TurnItIn.com has made the claim in its earlier documentation that its program is “the #1 web-based
solution that lets educators and their students check written work for improper citation
or misappropriated content” and that it “helps educators check students’ work for
proper citation or possible plagiarism by comparing it against three continually updated
content bases: billions of pages of web content, plus hundreds of millions of pages
of proprietary content from subscription-based publications, and over 100 million
student papers previously submitted to Turnitin” and identifies any matches that it
finds between those pages and work submitted by students. You will recognize an unstated
weakness: TurnItIn searches a selected portion (though certainly very large) of online
materials and does not search any materials, such as books, that are in print-only
format. TurnItIn does not “grade” papers, as some students believe; it merely reports
the matches it finds, and it is up to instructors to deal with the reports as they
see fit.
Gaining access to TurnItIn
Before you can use TurnItIn, you must request access to it through the Advanced Learning Center at The University of Memphis. The starting point is its document TurnItIn: Academic Integrity Software.

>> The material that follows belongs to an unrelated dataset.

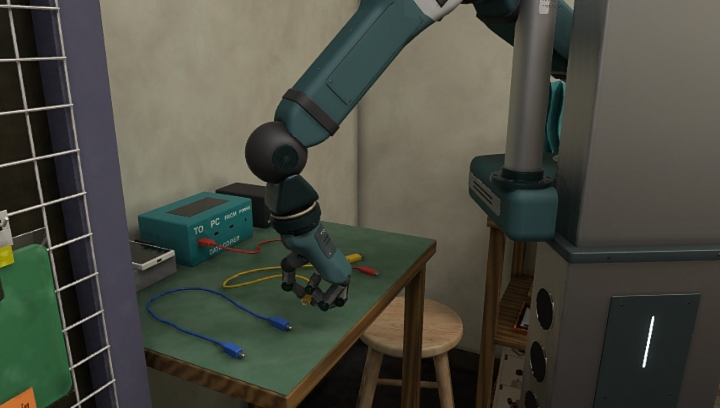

You will be asked to complete a checklist of steps you need to take, including becoming familiar with the Student Handbook, the Faculty Handbook, the
Faculty Legal Advisory Statement provided by the Office of Legal Counsel regarding
TurnItIn use by your students, and the training materials provided by TurnItIn.
After you complete the checklist, you will go to the document that gives you the information you need to gain access to TurnItIn and set up a user profile. This document is restricted to the university community, so you will have to give
your university UUID and password to access it.
Help with TurnItIn
There are various training aids available on TurnItIn’s Instructor Training page to acquaint you with the program. The Instructor Quickstart Guide is a good place to start. For complete information you will need to consult the Instructor User Manual. (There are similar resources for students.)
If you are in charge of several instructors or have teaching assistants working under
your guidance, you will need to become familiar with the documentation on Creating Master Classes.
If you have any questions or problems, you may consult TurnItIn’s online training materials or its Help Center, send a request to the University of Memphis Helpdesk, or send e-mail to the Advanced Learning Center.
You may also want to consult with experienced users of TurnItIn, who can give you
valuable guidance both on the mechanics of the program and on the interpretation of
the reports it generates.
Using TurnItIn
When you log in to TurnItIn.com to set up classes and the assignments for those classes,
you will have various options, such as whether to allow late submissions or re-submissions
and whether to let students see the originality reports for their papers.
When you set up classes, you will assign each one a name and an enrollment password.
The name can be anything you choose, but it should be uniquely descriptive of the
class (such as "2020_002_12f" or "US since 1877, sec. 2, Fall 2012"). The enrollment
password can also be anything you choose, and you can even use the same enrollment
password for more than one class. TurnItIn.com will furnish a unique course-identification
number for each class you create. You have the option of enrolling the students yourself,
but you can save yourself a lot of work if you have your students enroll themselves.
To enable them to enroll themselves, you must give them the course-identification
number and the enrollment password (they won't need the class name − the course-identification
number will locate the proper class).
The classes on TurnItIn.com are not necessarily linked in any way with your classes
here at The University of Memphis, although there is a way that you can enable plagiarism detection by TurnItIn through eCourseware if you wish. If you have several classes that have identical assignments, you could
even create a single TurnItIn.com class for all of them. If the assignments are different
or have different due dates, you should of course create separate classes to avoid
confusion.
Here is a sample of the information you might give your students (replace the sample
course name, class ID, and enrollment password with the appropriate information for
your class):
History 9999 — Instructions for TurnItIn.com
As noted in the syllabus for this course, all major written work must be submitted
in paper form directly to the instructor and in electronic form to TurnItIn.com
Your assignment is not complete until both copies have been delivered, and no grade
will be given until both a paper copy and an electronic copy have been submitted.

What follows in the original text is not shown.